President Donald Trump’s Department of Justice has accused the Biden administration of “zealously” probing traditional Christians—including by tracking the priest of a self-described “Clerical Fascist” caught hoarding firebombs.
A 200-page report from the DOJ-led Task Force to Eradicate Anti-Christian Bias was released Thursday.

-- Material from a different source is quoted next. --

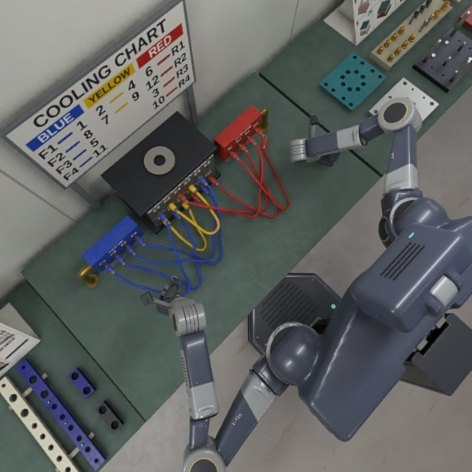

It devotes considerable space to a January 2023 FBI memo from the bureau’s Richmond, Virginia, field office that flagged “radical-traditionalist” Catholics as a domestic extremism concern, the New York Post reported.
The task force, set up by Trump’s February 2025 executive order, says officials under President Joe Biden, 83, demanded Christians choose between living their faith and breaking federal law.

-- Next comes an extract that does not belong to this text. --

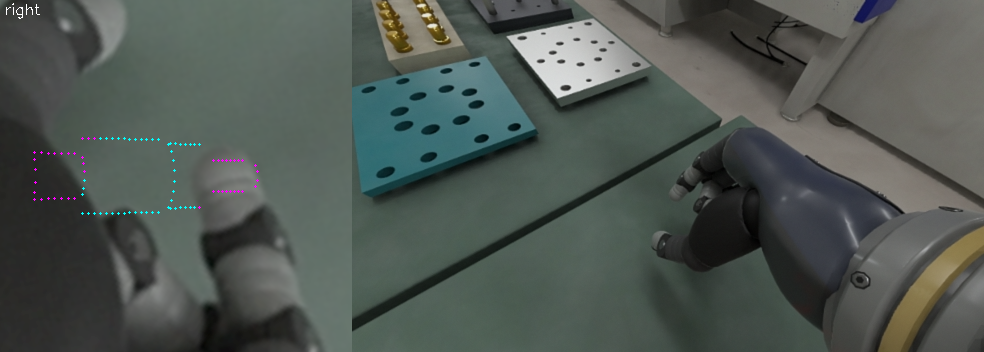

The Trump-era report buries the inconvenient context for the FBI’s actions, however—the case of Xavier Louis Lopez, then 25, a self-styled “radical traditional Catholic Clerical Fascist.”
Lopez was found by agents with eight Molotov cocktails laced with a napalm-like additive, ammunition, and parts for a 3D-printed handgun, in his Henrico County, Virginia, bedroom, the Department of Justice announced in February 2025, when he was sentenced to eight years and one month in jail.
On his wall hung a giant Nazi flag, with a crucifix and rosary fixed neatly above the swastika.
Federal agents had been tracking Lopez since 2019 over neo-Nazi posts urging followers to shoot police and attack Black Americans and Jews. He also boasted he could do better than Anders Breivik—the far-right killer who murdered 77 people in Norway in 2011, Commonweal Magazine reported.
After Lopez began attending Our Lady of Fatima Catholic Society of Saint Pius X (SSPX) Chapel, agents placed an informant inside the parish to find out whether he was trying to recruit fellow worshippers for a violent attack.

It is this investigation—plus the resulting and now-recalled Richmond memo—that has the Trump administration so incensed.
Then-FBI Director Christopher Wray, 59, and then-Attorney General Merrick Garland, 73, both publicly apologized for the memo at the time and confirmed it had been pulled from FBI systems. But the task force has surfaced an internal email that suggests senior FBI staff felt very differently in private.
Stanley Meador, who at the time ran the FBI’s Richmond field office, wrote to the memo’s author, in correspondence dated July 8, 2023, “No apology needed.” He went on to predict the affair would one day make a colorful chapter in the analyst’s memoirs.
Acting Attorney General Todd Blanche, 51—who took the DOJ helm this month after Trump fired Pam Bondi reportedly over her handling of the Jeffrey Epstein files—chairs the task force and said in a statement reported by the Post: “No American should live in fear that the federal government will punish them” for their religious beliefs.
A 2024 review by the Justice Department’s own inspector general previously found the underlying FBI investigation to be entirely lawful, with no evidence of “malicious intent” by agents.
Blanche has, separately, just authorized a federal prosecution of the Southern Poverty Law Center—the same civil rights group cited in the FBI Richmond memo as a source.
The Daily Beast has contactd the DOJ, White House and FBI for comment.